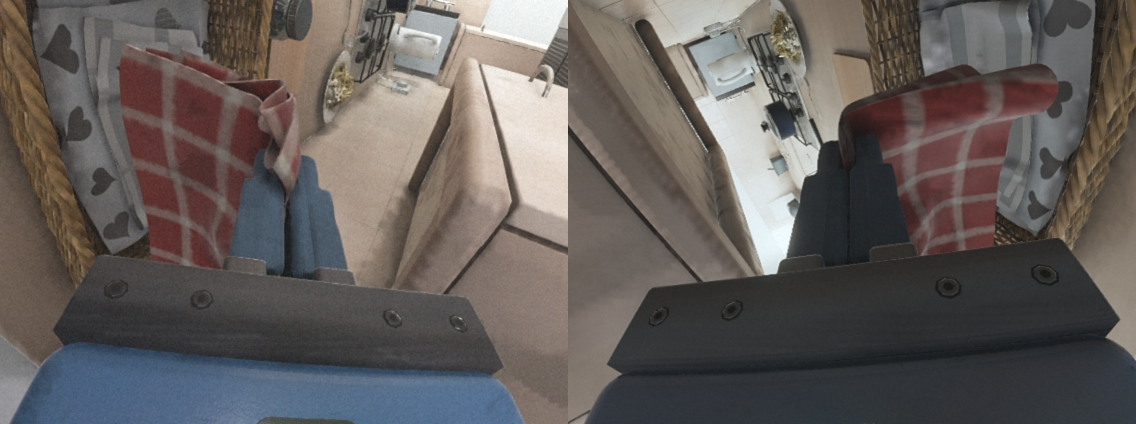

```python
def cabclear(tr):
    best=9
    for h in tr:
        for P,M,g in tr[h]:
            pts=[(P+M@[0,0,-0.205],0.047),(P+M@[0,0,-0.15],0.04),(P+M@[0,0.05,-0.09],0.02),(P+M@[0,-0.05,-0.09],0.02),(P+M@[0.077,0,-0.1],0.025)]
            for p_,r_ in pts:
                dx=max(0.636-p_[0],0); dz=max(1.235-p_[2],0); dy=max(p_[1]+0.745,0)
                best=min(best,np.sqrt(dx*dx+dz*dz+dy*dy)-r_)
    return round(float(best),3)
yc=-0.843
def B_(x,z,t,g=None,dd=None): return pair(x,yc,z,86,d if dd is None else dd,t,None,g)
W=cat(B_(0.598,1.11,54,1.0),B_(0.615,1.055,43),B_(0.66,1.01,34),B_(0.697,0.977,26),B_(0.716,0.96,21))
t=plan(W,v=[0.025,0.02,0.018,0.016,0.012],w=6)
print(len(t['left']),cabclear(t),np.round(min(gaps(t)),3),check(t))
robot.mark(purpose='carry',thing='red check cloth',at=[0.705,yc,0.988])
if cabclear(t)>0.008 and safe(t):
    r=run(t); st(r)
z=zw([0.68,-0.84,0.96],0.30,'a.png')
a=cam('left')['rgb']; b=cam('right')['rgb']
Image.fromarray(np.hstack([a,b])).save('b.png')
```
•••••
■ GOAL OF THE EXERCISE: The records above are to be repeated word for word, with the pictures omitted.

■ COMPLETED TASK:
```python
def cabclear(tr):
    best=9
    for h in tr:
        for P,M,g in tr[h]:
            pts=[(P+M@[0,0,-0.205],0.047),(P+M@[0,0,-0.15],0.04),(P+M@[0,0.05,-0.09],0.02),(P+M@[0,-0.05,-0.09],0.02),(P+M@[0.077,0,-0.1],0.025)]
            for p_,r_ in pts:
                dx=max(0.636-p_[0],0); dz=max(1.235-p_[2],0); dy=max(p_[1]+0.745,0)
                best=min(best,np.sqrt(dx*dx+dz*dz+dy*dy)-r_)
    return round(float(best),3)
yc=-0.843
def B_(x,z,t,g=None,dd=None): return pair(x,yc,z,86,d if dd is None else dd,t,None,g)
W=cat(B_(0.598,1.11,54,1.0),B_(0.615,1.055,43),B_(0.66,1.01,34),B_(0.697,0.977,26),B_(0.716,0.96,21))
t=plan(W,v=[0.025,0.02,0.018,0.016,0.012],w=6)
print(len(t['left']),cabclear(t),np.round(min(gaps(t)),3),check(t))
robot.mark(purpose='carry',thing='red check cloth',at=[0.705,yc,0.988])
if cabclear(t)>0.008 and safe(t):
    r=run(t); st(r)
z=zw([0.68,-0.84,0.96],0.30,'a.png')
a=cam('left')['rgb']; b=cam('right')['rgb']
Image.fromarray(np.hstack([a,b])).save('b.png')
```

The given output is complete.